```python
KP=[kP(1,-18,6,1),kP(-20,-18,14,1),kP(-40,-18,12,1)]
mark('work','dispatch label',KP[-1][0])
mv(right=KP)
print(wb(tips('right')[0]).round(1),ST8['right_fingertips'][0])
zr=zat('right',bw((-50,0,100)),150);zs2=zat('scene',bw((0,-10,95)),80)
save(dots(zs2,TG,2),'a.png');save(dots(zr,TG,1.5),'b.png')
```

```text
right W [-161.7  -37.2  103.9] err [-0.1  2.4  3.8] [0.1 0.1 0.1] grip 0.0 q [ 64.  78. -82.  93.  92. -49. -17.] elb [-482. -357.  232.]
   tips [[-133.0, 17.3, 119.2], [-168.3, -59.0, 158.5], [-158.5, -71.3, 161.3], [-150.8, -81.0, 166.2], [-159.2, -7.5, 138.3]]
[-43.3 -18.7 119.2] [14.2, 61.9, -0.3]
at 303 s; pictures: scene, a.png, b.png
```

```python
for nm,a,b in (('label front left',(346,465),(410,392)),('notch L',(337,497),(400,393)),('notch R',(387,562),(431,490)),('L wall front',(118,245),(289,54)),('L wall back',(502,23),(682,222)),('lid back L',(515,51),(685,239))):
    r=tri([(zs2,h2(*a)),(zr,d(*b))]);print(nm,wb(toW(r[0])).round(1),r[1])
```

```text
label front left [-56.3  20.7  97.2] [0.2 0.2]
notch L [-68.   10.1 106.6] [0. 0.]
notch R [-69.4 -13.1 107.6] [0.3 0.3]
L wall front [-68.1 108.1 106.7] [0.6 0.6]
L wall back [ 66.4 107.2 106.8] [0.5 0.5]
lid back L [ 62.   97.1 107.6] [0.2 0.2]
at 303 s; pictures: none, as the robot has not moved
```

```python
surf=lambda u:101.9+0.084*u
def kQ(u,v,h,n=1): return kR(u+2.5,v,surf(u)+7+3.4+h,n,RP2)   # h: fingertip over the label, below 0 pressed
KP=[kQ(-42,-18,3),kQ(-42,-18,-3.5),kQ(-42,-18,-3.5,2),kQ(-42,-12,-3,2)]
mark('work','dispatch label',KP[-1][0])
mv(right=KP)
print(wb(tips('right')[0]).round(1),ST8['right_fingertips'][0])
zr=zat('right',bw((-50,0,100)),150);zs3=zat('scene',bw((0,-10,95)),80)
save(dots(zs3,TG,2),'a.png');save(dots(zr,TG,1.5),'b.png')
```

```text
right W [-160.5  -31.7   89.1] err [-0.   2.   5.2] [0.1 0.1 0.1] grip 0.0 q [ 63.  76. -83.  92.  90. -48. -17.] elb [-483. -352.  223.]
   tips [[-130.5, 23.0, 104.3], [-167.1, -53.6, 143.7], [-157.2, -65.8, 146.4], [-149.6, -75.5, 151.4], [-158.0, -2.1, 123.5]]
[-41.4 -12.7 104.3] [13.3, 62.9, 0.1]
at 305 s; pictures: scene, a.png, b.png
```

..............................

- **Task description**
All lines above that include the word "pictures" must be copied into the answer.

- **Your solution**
at 303 s; pictures: scene, a.png, b.png
at 303 s; pictures: none, as the robot has not moved
at 305 s; pictures: scene, a.png, b.png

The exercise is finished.